This blog has been idle for like a year. And it looks like I am only updating it once a year. ( Think positive, no sighing)
This year, was checking around, and Google just have too many to offer. Many things that I can utilize to discover my talents, find myself. However, I think I might be too lazy to bother, or worse, to learn.
To be honest, I have the thought to continue my study. I want to achieve more salary. I have a feeling that I maybe weak in business, or just plain lazy. Thus, the feeling of insecurities, if I can do well in my studies.
Life in Malaysia now, even in Kuching is not that easy anymore. Need more money. Probably, more money is just to boast my ego. My ego to my family. Probably, inside me, I am just dying to show them that I can buy a new home, or I need a new house for me-self. And this is all yet is about me. I want this, I want that.
Wow, if you ask me a few years back, my answer would be very simple. Funny how it takes 28 year old me (coming to 29 in 2 months) to finally think like what people expects me to do. Been married for almost 3 years, but only now have the sense to think of my future, or think like normal adult my elders have trying to tell me?
*Laugh with me, ha ha ha
Is it too late? I don't really feel it is too late. It is just, now that it just come to me. I not sure why now, and why not earlier.
Probably, the thought of having children makes me think like this. An adult, a proper adult that lives to other people expectation.
But, life is too short to think about it seriously.
What say you?
Oh ya, anyway, I have other blog, which I focus on food, but yet to update. I want to update about lasagna. I am selling lasagna now. I wonder, if i can make proper business plan for my lasagna.
Just hope everything goes well (too lazy to pray).
Sigh (think positive). What am I hardworking on? *Looking at the blurry future ahead.

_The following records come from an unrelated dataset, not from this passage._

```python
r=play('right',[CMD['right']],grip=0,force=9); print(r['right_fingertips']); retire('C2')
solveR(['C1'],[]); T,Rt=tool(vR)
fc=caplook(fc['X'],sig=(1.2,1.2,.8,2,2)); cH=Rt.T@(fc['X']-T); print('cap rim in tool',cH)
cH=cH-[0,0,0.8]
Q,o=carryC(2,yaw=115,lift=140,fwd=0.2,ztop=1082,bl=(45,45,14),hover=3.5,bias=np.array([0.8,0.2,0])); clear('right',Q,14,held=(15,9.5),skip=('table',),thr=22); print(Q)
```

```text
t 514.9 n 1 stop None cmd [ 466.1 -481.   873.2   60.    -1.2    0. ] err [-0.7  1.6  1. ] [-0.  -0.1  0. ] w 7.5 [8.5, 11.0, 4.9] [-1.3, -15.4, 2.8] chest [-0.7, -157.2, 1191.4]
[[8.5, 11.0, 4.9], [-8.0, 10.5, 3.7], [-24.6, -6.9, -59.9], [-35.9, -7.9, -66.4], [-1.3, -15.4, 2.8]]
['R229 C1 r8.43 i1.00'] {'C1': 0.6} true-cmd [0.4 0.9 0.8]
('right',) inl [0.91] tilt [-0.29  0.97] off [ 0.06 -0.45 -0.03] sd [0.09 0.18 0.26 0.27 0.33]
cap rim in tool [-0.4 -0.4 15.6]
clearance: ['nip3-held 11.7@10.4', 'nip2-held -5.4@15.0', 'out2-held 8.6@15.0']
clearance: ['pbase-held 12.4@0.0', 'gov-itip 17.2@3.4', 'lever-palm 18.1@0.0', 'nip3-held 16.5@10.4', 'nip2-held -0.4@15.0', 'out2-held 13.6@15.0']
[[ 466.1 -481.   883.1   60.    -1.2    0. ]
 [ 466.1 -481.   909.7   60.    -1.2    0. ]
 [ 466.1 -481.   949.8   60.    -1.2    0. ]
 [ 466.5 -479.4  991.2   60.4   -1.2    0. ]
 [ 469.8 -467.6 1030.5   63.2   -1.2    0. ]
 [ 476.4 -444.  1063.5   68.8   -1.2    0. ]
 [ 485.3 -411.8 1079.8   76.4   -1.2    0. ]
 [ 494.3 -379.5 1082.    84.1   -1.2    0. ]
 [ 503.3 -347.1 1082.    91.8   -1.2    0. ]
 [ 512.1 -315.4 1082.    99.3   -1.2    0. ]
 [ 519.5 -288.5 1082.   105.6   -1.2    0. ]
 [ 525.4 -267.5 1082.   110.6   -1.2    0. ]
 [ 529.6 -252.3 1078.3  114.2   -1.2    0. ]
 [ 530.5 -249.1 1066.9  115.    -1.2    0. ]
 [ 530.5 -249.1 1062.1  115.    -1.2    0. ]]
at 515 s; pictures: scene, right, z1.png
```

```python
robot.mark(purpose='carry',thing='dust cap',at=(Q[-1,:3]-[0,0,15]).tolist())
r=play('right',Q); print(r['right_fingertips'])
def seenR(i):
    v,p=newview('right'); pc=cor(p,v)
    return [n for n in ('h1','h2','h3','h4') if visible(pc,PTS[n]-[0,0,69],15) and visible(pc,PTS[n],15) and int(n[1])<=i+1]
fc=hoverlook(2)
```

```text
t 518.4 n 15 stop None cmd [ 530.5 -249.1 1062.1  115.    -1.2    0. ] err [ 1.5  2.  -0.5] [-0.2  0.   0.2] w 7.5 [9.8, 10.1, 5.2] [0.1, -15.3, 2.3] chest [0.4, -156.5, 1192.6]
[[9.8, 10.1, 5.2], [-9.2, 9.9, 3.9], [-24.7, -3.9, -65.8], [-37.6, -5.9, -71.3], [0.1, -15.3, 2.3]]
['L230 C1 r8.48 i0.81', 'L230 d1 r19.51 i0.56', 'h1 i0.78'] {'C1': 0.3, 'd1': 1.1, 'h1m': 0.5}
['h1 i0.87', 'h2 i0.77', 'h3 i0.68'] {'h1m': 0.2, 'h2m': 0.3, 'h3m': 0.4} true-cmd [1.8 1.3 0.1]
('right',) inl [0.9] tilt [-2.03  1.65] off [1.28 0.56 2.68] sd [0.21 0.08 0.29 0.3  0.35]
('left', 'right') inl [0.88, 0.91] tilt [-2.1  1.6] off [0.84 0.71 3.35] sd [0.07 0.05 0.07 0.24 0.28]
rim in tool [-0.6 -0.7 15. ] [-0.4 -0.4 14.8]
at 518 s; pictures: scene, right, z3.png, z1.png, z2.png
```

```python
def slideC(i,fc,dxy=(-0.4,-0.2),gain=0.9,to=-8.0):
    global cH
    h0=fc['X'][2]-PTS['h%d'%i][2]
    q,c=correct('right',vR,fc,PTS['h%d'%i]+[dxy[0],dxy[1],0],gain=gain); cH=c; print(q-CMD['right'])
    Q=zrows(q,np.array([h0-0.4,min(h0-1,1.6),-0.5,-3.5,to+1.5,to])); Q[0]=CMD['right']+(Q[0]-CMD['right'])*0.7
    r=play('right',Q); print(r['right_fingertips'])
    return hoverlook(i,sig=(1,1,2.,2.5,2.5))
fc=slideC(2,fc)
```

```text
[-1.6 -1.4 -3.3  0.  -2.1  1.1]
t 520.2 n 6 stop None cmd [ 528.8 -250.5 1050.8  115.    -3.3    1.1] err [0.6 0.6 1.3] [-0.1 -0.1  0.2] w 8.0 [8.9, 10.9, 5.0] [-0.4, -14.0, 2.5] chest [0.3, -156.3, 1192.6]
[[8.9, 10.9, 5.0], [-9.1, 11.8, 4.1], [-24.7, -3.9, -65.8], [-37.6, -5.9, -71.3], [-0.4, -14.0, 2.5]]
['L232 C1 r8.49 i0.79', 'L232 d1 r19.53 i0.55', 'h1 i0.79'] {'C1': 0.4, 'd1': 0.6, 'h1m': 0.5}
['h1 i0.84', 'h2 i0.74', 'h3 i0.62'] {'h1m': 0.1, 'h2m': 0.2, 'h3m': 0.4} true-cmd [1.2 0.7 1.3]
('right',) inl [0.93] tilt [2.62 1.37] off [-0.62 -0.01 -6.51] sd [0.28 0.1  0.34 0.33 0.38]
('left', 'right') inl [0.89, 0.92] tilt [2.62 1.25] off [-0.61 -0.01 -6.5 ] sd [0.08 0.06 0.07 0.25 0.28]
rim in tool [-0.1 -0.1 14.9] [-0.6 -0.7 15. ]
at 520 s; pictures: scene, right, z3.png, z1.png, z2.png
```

Just that, AlhamdulIllah, Allah loves me regardless of who I am. Allah provides me many things I need, even though I am one of the worst servant of Allah.
Another thing about me, not many people know I am a Muslim. Or they know, but hate to believe it. Or they just don't care. Or they are frustrating. Life is frustrating in a way. How it ended up like this, let it be my secret between me and my Creator.
Last time, I can talk about spiritual things with a friend. But now, I still feel that spiritual thingy, is just that, it is not something that can be told to anybody. Even last time, only 1 friend applied. How I miss to talk spiritual thing. Let me just being judge-y, it is more that I can't talk about it because the community I am in now are more judge-y, loves to judge and even before you start to speak, they already judge you in their mind. The person that I can talk to, that I feel light, is very far away, in terms of time, space, location, deen, imaan, in Malay I can say darjaat.
Wow, I am definitely straying from my initial post. Alright, time to sleep.
May Allah grant me another day to blog tomorrow, InsyaAllah.